Beaucoup se sont tournées vers les arts comme des activités socialement sanctionnées qui les laissaient libres de créer et même de gagner de l’argent. Certaines ont suivi des cours, fondé des studios et se sont jointes à des organismes artistiques. Elles ont exposé de la peinture sur porcelaine, des bijoux, de l’argent, de la poterie et des textiles de leur propre conception et fabrication. Alors que certaines de ces activités peuvent être considérées comme purement professionnelles, d’autres y voyaient un moyen d’atteindre une autre fin : le professionnalisme. Au fur et à mesure que le nombre de départements d’art au niveau collégial augmentait, de plus en plus de personnes ont commencé à considérer l’art, le design et l’éducation artistique comme des objectifs de carrière viables.

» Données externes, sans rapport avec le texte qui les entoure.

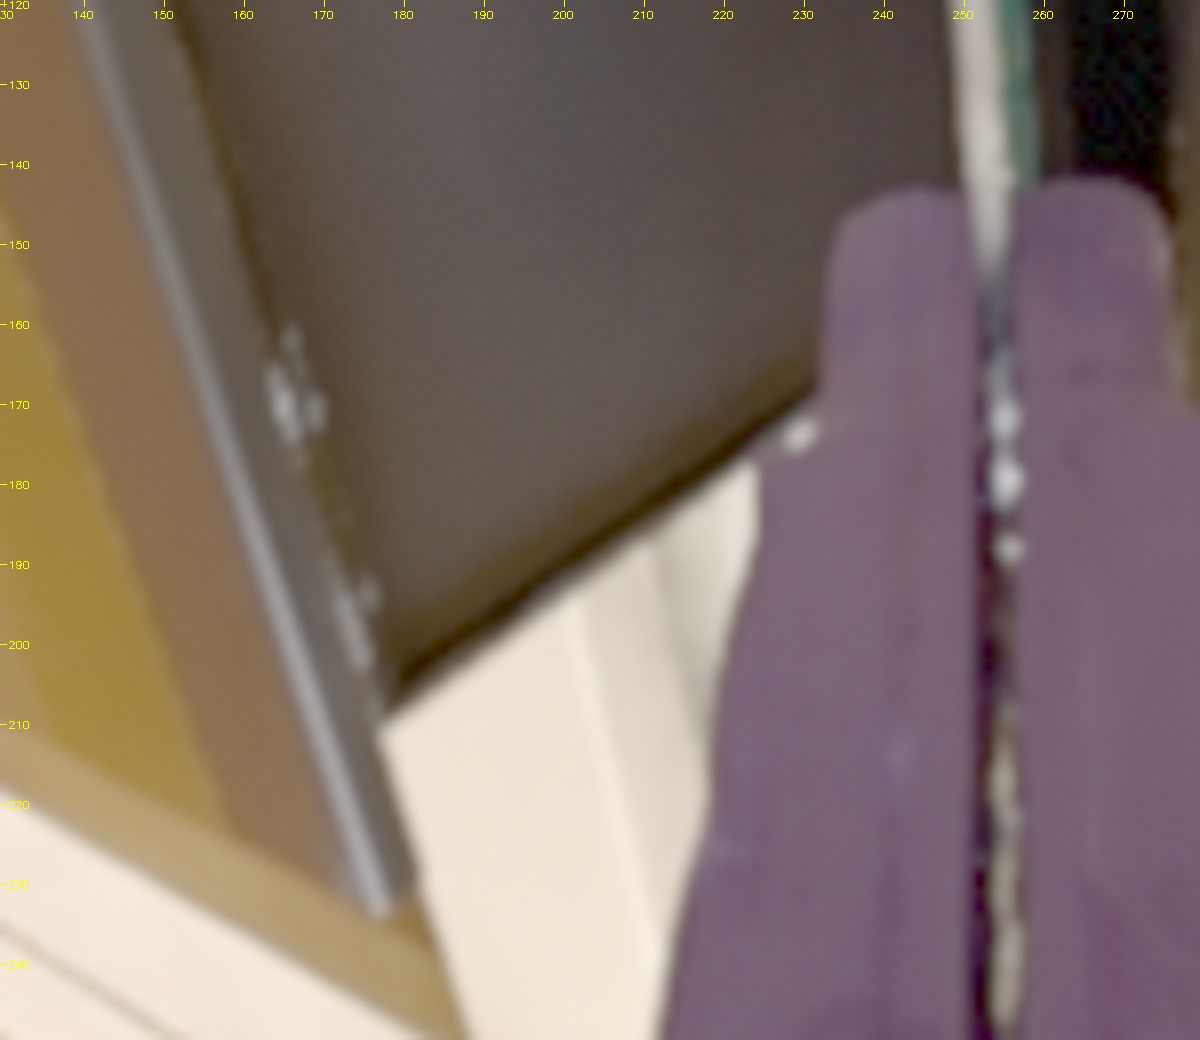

C’est le cas de la céramiste britannique Clarice Cliff, inspirée par sa tante, peintre à la main pour une entreprise locale de poterie. Une première expérience en tant que décoratrice ainsi que des cours du soir à la Burslem School of Art l’ont conduite à une carrière de designer de formes céramiques aux motifs abstraits et stylisés aux couleurs riches. À son apogée, Cliff employait jusqu’à 70 décoratrices, dont beaucoup étaient des femmes.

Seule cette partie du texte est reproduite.